Review of What Did You Expect From... Album by The Vaccines

Oh, how some people will love to hate The Vaccines. Lead singer dumps previous format in favour of Zane Lowe-friendly indie scenesterisms? Check. Blogosphere hype machine in full effect over demo before you can say the words tablet PC? Check. Sold out gig with crowd full of Shoreditch cognoscenti (Oh, and Nick Hodgson stuck in the queue outside) before unseemly major signature scrum ensued? Check, check, and verily, treble check.

The Vaccines What Did You Expect From... Album

The bad news for all the poison keyboards and general chin-stroking haters of success is that despite feeling as manufactured as a box of Lego, The Vaccines are in fact good. Hell, they're really bloody good, and What Did You Expect From... delivers to its carefully chosen demographic in spades, underlining a potential which even the über cynical would be forced to admit points to the kind of success the band themselves seem fairly ambivalent about. Or at least that's what they say in public.
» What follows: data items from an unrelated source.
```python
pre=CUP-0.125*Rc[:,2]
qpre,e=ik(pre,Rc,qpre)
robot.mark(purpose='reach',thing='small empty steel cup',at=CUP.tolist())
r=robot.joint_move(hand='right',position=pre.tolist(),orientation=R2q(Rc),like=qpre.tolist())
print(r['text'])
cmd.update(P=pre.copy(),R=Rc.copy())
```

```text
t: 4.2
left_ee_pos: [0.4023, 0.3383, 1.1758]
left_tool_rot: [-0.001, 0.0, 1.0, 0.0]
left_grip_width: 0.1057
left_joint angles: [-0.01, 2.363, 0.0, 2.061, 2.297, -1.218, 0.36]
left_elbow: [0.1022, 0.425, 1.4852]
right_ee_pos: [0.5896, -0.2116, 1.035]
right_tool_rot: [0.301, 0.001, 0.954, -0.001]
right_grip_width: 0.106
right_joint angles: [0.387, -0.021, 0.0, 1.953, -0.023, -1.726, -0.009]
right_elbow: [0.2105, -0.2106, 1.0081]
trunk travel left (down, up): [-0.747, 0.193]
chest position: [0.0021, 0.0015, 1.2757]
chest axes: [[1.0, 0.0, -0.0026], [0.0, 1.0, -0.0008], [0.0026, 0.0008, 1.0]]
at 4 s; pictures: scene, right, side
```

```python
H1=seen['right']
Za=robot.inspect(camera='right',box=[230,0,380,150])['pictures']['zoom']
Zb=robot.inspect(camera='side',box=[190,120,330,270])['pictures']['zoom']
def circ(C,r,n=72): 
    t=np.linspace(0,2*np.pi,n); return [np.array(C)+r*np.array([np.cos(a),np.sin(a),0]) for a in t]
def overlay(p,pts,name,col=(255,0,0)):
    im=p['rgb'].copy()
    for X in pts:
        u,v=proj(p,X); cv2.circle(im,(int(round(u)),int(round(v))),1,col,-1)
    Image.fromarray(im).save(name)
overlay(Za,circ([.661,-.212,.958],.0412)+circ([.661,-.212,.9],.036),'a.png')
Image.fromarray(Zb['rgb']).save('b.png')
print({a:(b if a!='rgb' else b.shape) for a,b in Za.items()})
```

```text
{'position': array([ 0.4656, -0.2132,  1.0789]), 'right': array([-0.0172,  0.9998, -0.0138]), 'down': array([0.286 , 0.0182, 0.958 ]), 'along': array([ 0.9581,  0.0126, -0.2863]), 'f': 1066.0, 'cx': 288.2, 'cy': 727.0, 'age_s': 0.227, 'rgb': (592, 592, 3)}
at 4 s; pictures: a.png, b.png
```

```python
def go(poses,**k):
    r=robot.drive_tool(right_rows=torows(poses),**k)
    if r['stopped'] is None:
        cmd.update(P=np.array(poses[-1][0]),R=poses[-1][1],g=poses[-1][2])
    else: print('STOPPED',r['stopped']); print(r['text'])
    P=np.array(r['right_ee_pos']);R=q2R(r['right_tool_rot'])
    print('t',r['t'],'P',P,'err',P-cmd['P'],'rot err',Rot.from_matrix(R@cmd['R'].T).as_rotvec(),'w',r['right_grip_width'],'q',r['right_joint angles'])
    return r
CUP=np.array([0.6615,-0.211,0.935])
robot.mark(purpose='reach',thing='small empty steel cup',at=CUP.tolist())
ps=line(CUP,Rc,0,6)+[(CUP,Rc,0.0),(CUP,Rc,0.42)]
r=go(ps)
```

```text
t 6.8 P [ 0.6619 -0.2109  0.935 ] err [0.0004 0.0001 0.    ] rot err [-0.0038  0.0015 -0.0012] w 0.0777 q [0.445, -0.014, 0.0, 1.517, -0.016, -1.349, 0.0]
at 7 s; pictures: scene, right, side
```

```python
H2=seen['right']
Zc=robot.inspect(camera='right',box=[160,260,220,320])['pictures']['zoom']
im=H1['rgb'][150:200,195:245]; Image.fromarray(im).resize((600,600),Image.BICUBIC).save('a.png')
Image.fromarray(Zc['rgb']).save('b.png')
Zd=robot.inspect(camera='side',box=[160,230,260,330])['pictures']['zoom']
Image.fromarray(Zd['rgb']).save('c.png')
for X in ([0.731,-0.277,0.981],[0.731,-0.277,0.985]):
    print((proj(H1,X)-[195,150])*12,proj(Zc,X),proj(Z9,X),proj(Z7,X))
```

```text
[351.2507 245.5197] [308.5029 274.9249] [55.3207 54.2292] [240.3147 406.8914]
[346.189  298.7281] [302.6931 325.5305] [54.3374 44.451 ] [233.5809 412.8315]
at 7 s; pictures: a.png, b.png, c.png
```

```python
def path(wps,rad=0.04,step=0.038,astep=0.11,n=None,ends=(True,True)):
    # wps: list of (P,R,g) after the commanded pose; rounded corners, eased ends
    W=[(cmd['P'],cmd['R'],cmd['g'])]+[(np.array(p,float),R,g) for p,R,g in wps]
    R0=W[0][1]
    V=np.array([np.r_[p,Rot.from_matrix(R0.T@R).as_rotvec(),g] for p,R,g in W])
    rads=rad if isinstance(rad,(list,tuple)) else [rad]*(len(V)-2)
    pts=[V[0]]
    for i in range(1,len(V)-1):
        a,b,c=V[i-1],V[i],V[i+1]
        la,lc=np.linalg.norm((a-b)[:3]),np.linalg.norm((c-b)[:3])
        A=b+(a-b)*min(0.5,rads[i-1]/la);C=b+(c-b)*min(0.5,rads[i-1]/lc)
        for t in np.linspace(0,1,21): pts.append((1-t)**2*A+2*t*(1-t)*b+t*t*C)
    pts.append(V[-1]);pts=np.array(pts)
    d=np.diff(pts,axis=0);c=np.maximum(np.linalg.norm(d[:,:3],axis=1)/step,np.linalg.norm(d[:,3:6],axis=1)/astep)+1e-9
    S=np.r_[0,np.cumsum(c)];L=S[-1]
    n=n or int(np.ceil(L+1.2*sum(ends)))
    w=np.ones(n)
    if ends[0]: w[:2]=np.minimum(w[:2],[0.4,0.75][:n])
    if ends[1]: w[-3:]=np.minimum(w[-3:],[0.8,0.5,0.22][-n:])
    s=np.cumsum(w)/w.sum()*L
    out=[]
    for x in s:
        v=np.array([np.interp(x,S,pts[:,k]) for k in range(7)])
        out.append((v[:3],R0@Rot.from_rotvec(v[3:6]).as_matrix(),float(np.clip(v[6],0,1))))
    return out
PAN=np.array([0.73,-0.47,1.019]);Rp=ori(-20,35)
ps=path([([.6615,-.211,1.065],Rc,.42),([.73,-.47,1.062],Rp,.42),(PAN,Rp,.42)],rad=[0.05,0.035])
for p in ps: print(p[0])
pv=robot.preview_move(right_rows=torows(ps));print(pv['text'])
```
Perhaps the diffidence of lead singer Justin Young is an attempt to deflect references to his former stint as winsome folky Jay Jay Pistolet - or that Vaccines guitarist Freddie Cowen is the younger brother of The Horror's Tom - but privately he's surely pleased at the progress the London four piece have made, especially since their demo If You Wanna inspired lapfuls of Caramel Lattes in the Autumn of last year.

Like most of its counterparts here, it's a song short on true inspiration but doused in detatched cool: comparisons to The Strokes are inevitable, if only for Young & co.'s similarly uncanny knack of making the sum exceed the traditional parts. Sure, it's an unsubtle trick, but one repeated to spectacular effect on the eighty four second opener Wreckin Bar (Ra Ra Ra), a homage to obvious influences The Ramones which breathes new life into the punk demagogue's roots in sixties bubblegum pop and garage.

Maybe it's just a reaction to the waves of outfits that have spent the last three years resurrecting the synth miserables of the early eighties, but coming on so one dimensional has rarely sounded so thrilling. Post Break Up Sex might sound mildly reflective in tone, but continues to leer more than a little at you off the back of an archetypal college rock guitar throb. The apex however is Norgaard, a paean to an elfin Scandinavian catwalk model that succeeds in bottling teenage libido, and then blasting the whole lot against a blank musical wall like a spotty, socially inept Jackson Pollock armed with a Rickenbacker.

It's a little early to judge whether The Vaccines are in fact, as has been claimed by lesser authorities, a band who will be "Game changing". By however establishing an aesthetic not unlike the first Jesus & Mary Chain album without the feedback, What Did You Expect From..works hard to convince us that they may be the catalyst which finally leads us back down the road to rock and roll as a vital force in British music. Banjo manufacturers of this sceptred isle, you have been warned.